Note marginale :Mise en garde par le procureur général

 Le procureur général peut établir un programme autorisant le poursuivant à mettre en garde un adolescent plutôt que d’entamer ou de continuer des poursuites contre lui sous le régime de la présente loi.

Note marginale :Inadmissibilité des renseignements relatifs aux mesures

 Les renseignements relatifs à la prise des mesures d’avertissement, de mise en garde ou de renvoi visées aux articles 6, 7 et 8, au fait que l’agent de police n’a pris aucune mesure et à la perpétration de l’infraction en cause ne peuvent être mis en preuve dans les procédures judiciaires devant le tribunal pour adolescents pour établir le comportement délictueux de l’adolescent.

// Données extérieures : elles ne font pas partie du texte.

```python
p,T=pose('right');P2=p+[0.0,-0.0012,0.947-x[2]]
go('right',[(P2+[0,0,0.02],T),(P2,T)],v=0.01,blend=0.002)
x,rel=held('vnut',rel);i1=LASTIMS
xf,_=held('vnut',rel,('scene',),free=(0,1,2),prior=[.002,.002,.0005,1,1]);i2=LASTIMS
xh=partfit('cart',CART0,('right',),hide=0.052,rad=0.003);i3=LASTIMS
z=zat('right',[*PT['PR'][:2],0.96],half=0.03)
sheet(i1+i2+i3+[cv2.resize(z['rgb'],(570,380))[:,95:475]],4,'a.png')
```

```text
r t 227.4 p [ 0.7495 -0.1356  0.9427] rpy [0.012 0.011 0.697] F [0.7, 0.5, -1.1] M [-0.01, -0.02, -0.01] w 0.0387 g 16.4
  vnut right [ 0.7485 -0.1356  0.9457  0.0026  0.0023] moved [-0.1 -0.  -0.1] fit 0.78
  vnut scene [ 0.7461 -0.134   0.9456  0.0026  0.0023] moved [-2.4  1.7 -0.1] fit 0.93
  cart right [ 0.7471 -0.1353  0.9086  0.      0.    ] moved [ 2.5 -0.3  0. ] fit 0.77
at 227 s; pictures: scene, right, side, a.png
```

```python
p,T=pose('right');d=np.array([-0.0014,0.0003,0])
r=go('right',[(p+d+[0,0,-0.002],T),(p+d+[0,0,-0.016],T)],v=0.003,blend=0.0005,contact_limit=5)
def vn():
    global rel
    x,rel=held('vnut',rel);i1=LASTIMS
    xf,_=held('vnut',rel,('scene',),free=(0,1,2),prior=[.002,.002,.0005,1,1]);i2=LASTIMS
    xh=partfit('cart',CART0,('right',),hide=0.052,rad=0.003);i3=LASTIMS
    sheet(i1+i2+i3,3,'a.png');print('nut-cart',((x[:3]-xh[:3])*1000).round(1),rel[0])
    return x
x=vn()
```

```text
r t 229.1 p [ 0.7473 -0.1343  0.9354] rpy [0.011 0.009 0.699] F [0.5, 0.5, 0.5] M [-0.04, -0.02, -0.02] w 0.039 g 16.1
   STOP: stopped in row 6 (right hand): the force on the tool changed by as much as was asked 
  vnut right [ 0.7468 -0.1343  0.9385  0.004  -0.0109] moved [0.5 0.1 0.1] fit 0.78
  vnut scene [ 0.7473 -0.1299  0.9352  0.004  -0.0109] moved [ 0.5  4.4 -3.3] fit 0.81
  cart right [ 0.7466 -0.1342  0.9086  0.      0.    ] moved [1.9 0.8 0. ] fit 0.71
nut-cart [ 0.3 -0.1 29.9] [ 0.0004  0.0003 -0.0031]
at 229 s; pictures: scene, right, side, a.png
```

Sanctions extrajudiciaires

Note marginale :Sanctions extrajudiciaires
  •  (1) Le recours à une sanction extrajudiciaire n’est possible que dans les cas où la nature et le nombre des infractions antérieures commises par l’adolescent, la gravité de celle qui lui est reprochée ou toute autre circonstance aggravante ne permettent pas le recours à l’avertissement, à la mise en garde ou au renvoi visés aux articles 6, 7 ou 8.

  • Note marginale :Conditions

    (2) En outre, il est assujetti aux conditions suivantes :

    • a) la sanction est prévue dans le cadre d’un programme autorisé soit par le procureur général, soit par une personne désignée par le lieutenant-gouverneur en conseil de la province ou faisant partie d’une catégorie de personnes désignée par lui;

    • b) la personne qui envisage de recourir à cette sanction est convaincue qu’elle est appropriée, compte tenu des besoins de l’adolescent et de l’intérêt de la société;

    • c) l’adolescent, informé de la sanction, a librement accepté d’en faire l’objet;

    • d) l’adolescent, avant d’accepter de faire l’objet de la sanction, a été avisé de son droit aux services d’un avocat et s’est vu donner la possibilité d’en consulter un;

    • e) l’adolescent se reconnaît responsable du fait constitutif de l’infraction qui lui est imputée;

    • f) le procureur général estime qu’il y a des preuves suffisantes justifiant la poursuite de l’infraction;

    • g) aucune règle de droit n’y fait par ailleurs obstacle.

  • Note marginale :Restriction à la mise en oeuvre de la sanction

    (3) Il n’est toutefois pas possible de recourir à une sanction extrajudiciaire lorsque l’adolescent a soit dénié toute participation à la perpétration de l’infraction, soit manifesté le désir d’être jugé par le tribunal pour adolescents.

  • Note marginale :Non-admissibilité des aveux

    (4) Les aveux de culpabilité ou déclarations par lesquels l’adolescent reconnaît sa responsabilité pour un fait précis ne sont pas, lorsqu’il les a faits pour pouvoir bénéficier d’une mesure extrajudiciaire, admissibles en preuve contre un adolescent dans toutes poursuites civiles ou pénales.

  • Note marginale :Possibilité d’une sanction extrajudiciaire et de poursuites

    (5) Le recours à une sanction extrajudiciaire ne fait pas obstacle à l’introduction de poursuites dans le cadre de la présente loi. Toutefois, lorsqu’il est convaincu, selon la prépondérance des probabilités, que l’adolescent s’est totalement conformé aux modalités de la sanction, le tribunal doit rejeter les accusations portées contre lui; lorsqu’il est convaincu, selon la prépondérance des probabilités, que l’adolescent s’y est conformé seulement en partie, il peut les rejeter s’il estime par ailleurs que les poursuites sont injustes eu égard aux circonstances et compte tenu du comportement de l’adolescent dans l’exécution de la sanction.

  • Note marginale :Dépôt d’une dénonciation ou d’un acte d’accusation

    (6) Sous réserve du paragraphe (5) et de l’article 24 (poursuites privées seulement sur consentement du procureur général), le présent article n’a pas pour effet d’empêcher quiconque de déposer une dénonciation ou un acte d’accusation, d’obtenir un acte judiciaire ou la confirmation d’un tel acte, ou d’entamer ou de continuer des poursuites, conformément aux règles de droit.